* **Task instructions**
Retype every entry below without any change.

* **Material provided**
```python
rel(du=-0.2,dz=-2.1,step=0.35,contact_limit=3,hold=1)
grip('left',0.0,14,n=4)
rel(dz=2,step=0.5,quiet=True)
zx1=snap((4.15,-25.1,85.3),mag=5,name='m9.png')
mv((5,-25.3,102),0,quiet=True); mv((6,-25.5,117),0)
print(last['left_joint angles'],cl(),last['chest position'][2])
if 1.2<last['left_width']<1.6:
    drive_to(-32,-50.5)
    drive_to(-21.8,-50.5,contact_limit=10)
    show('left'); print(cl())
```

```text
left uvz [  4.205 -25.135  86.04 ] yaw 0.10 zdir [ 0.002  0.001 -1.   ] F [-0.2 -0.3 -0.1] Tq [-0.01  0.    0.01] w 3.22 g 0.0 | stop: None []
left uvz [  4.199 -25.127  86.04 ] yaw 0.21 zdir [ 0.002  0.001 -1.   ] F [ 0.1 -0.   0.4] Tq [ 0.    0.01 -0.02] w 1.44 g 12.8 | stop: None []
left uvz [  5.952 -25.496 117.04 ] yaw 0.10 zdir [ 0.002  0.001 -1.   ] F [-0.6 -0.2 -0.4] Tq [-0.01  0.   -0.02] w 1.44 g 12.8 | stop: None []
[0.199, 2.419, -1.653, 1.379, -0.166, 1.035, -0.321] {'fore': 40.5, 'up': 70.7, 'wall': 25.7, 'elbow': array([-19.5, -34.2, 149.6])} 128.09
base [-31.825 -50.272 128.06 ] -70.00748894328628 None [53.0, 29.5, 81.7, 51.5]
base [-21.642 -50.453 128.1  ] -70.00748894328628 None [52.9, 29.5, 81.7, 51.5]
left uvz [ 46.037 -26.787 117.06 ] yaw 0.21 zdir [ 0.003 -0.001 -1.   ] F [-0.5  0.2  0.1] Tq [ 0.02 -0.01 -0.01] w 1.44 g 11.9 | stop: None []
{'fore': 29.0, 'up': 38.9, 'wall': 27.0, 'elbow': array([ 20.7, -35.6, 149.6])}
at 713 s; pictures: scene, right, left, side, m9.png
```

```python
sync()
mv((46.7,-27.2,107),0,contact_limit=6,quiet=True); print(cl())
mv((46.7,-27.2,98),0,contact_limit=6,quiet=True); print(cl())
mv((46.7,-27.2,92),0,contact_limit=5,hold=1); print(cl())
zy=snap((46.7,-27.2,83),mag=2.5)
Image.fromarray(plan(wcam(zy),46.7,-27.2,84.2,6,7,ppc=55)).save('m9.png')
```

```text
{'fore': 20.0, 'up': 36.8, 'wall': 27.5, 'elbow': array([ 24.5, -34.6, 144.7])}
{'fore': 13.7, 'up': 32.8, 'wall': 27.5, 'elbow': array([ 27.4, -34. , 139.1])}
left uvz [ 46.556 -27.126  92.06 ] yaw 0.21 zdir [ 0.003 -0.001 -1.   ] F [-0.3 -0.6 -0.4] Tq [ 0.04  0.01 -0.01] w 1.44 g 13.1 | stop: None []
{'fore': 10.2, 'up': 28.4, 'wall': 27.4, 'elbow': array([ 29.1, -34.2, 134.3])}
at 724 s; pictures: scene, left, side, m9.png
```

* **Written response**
```python
rel(du=-0.2,dz=-2.1,step=0.35,contact_limit=3,hold=1)
grip('left',0.0,14,n=4)
rel(dz=2,step=0.5,quiet=True)
zx1=snap((4.15,-25.1,85.3),mag=5,name='m9.png')
mv((5,-25.3,102),0,quiet=True); mv((6,-25.5,117),0)
print(last['left_joint angles'],cl(),last['chest position'][2])
if 1.2<last['left_width']<1.6:
    drive_to(-32,-50.5)
    drive_to(-21.8,-50.5,contact_limit=10)
    show('left'); print(cl())
```

```text
left uvz [  4.205 -25.135  86.04 ] yaw 0.10 zdir [ 0.002  0.001 -1.   ] F [-0.2 -0.3 -0.1] Tq [-0.01  0.    0.01] w 3.22 g 0.0 | stop: None []
left uvz [  4.199 -25.127  86.04 ] yaw 0.21 zdir [ 0.002  0.001 -1.   ] F [ 0.1 -0.   0.4] Tq [ 0.    0.01 -0.02] w 1.44 g 12.8 | stop: None []
left uvz [  5.952 -25.496 117.04 ] yaw 0.10 zdir [ 0.002  0.001 -1.   ] F [-0.6 -0.2 -0.4] Tq [-0.01  0.   -0.02] w 1.44 g 12.8 | stop: None []
[0.199, 2.419, -1.653, 1.379, -0.166, 1.035, -0.321] {'fore': 40.5, 'up': 70.7, 'wall': 25.7, 'elbow': array([-19.5, -34.2, 149.6])} 128.09
base [-31.825 -50.272 128.06 ] -70.00748894328628 None [53.0, 29.5, 81.7, 51.5]
base [-21.642 -50.453 128.1  ] -70.00748894328628 None [52.9, 29.5, 81.7, 51.5]
left uvz [ 46.037 -26.787 117.06 ] yaw 0.21 zdir [ 0.003 -0.001 -1.   ] F [-0.5  0.2  0.1] Tq [ 0.02 -0.01 -0.01] w 1.44 g 11.9 | stop: None []
{'fore': 29.0, 'up': 38.9, 'wall': 27.0, 'elbow': array([ 20.7, -35.6, 149.6])}
at 713 s; pictures: scene, right, left, side, m9.png
```

```python
sync()
mv((46.7,-27.2,107),0,contact_limit=6,quiet=True); print(cl())
mv((46.7,-27.2,98),0,contact_limit=6,quiet=True); print(cl())
mv((46.7,-27.2,92),0,contact_limit=5,hold=1); print(cl())
zy=snap((46.7,-27.2,83),mag=2.5)
Image.fromarray(plan(wcam(zy),46.7,-27.2,84.2,6,7,ppc=55)).save('m9.png')
```

```text
{'fore': 20.0, 'up': 36.8, 'wall': 27.5, 'elbow': array([ 24.5, -34.6, 144.7])}
{'fore': 13.7, 'up': 32.8, 'wall': 27.5, 'elbow': array([ 27.4, -34. , 139.1])}
left uvz [ 46.556 -27.126  92.06 ] yaw 0.21 zdir [ 0.003 -0.001 -1.   ] F [-0.3 -0.6 -0.4] Tq [ 0.04  0.01 -0.01] w 1.44 g 13.1 | stop: None []
{'fore': 10.2, 'up': 28.4, 'wall': 27.4, 'elbow': array([ 29.1, -34.2, 134.3])}
at 724 s; pictures: scene, left, side, m9.png
```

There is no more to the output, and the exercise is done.